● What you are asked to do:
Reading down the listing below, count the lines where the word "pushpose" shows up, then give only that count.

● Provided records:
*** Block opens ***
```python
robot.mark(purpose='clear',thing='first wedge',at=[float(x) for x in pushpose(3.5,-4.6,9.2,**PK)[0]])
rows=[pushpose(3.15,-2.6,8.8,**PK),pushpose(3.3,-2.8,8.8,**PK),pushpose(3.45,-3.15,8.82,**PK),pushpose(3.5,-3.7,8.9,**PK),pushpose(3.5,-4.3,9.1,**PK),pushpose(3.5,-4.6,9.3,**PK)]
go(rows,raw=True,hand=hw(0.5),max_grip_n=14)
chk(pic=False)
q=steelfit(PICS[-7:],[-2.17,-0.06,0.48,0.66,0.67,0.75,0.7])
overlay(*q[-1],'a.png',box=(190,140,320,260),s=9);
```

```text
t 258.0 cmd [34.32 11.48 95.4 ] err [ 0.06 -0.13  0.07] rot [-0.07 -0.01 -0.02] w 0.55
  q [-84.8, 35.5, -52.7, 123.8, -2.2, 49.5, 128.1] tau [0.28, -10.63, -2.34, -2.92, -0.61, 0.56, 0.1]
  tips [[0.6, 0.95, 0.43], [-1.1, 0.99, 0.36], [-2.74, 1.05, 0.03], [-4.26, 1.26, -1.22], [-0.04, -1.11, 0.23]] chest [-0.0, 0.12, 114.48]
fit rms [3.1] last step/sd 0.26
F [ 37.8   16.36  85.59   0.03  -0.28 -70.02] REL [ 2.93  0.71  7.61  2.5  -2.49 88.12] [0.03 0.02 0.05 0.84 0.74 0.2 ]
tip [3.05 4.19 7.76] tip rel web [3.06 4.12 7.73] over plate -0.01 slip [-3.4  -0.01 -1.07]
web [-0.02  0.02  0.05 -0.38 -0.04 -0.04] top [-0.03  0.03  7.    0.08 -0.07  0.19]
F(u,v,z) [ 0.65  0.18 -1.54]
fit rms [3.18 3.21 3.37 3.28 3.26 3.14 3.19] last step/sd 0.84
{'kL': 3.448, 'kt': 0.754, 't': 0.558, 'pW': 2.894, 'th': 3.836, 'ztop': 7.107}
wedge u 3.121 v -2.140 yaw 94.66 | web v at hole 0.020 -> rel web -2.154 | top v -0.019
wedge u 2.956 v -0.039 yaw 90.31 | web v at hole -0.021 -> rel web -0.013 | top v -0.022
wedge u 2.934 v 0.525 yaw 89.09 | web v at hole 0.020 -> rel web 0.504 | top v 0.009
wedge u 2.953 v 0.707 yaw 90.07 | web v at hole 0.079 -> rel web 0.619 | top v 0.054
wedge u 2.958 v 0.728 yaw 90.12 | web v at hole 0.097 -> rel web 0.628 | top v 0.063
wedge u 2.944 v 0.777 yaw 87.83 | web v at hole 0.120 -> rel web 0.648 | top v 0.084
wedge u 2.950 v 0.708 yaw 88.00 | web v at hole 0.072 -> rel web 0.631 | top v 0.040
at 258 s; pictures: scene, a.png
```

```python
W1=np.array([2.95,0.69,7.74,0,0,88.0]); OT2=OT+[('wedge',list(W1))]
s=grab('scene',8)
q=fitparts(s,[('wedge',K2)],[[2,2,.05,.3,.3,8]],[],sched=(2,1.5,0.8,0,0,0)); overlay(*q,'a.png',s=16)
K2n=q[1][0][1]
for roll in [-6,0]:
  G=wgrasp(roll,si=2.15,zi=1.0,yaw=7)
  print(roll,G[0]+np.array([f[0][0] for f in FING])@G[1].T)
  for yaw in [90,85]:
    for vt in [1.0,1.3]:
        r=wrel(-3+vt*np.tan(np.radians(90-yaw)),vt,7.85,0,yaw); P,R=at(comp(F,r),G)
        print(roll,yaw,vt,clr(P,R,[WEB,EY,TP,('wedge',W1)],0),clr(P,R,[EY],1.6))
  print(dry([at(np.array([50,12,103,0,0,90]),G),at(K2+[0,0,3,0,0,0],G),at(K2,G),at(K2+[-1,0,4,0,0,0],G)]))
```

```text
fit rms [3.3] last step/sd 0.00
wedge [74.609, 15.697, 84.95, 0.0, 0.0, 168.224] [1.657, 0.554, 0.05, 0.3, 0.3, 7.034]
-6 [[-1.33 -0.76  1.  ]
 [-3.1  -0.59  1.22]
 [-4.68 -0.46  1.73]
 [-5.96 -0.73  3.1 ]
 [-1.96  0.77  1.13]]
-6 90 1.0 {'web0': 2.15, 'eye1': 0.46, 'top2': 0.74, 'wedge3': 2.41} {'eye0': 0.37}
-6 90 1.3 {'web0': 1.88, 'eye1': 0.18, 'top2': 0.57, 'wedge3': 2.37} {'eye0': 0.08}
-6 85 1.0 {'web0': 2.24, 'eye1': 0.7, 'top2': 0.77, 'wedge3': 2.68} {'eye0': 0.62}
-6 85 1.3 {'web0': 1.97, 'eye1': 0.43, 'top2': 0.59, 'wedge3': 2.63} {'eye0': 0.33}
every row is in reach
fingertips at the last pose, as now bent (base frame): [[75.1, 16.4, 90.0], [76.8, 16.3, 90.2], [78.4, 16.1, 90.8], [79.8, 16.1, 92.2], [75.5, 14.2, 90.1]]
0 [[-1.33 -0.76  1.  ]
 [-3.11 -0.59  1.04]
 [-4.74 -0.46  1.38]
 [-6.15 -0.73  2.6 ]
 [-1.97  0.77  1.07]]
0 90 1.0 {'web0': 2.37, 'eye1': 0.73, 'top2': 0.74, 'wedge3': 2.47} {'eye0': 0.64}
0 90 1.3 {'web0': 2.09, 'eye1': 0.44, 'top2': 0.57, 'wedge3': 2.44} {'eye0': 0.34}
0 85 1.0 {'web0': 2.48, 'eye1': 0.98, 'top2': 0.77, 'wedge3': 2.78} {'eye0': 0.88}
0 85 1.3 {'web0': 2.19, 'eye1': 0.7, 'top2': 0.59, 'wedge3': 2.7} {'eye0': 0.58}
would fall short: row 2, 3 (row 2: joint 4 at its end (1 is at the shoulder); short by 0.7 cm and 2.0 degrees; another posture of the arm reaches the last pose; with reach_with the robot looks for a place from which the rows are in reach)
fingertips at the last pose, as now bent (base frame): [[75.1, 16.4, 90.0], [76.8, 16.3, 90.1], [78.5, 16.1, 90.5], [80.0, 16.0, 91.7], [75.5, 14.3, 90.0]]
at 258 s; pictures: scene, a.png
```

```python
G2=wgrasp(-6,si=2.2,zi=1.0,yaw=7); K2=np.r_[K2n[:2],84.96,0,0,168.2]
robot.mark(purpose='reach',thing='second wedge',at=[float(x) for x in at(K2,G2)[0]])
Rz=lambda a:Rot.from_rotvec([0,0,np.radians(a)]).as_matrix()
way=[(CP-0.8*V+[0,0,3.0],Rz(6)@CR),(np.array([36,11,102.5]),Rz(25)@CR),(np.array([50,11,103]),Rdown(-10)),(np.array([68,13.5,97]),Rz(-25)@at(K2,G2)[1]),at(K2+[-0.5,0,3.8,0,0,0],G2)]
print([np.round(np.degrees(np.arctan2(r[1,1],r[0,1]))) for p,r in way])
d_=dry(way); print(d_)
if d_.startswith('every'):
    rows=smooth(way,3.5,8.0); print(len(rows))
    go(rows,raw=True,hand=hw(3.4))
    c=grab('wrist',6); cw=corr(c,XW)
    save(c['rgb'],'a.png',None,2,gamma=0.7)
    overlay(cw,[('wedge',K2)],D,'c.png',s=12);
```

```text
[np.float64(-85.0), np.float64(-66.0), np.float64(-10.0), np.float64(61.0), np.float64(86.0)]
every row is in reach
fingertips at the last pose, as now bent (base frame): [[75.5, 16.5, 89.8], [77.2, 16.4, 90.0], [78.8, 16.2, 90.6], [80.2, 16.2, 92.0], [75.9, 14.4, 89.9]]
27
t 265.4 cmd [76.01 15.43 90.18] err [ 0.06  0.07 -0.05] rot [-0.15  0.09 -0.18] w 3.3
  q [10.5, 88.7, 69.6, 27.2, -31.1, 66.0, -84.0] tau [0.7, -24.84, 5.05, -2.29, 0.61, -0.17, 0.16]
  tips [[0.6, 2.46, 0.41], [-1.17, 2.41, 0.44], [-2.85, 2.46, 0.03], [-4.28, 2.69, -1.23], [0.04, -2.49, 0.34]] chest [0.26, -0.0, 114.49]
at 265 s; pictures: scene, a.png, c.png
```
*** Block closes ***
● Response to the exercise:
2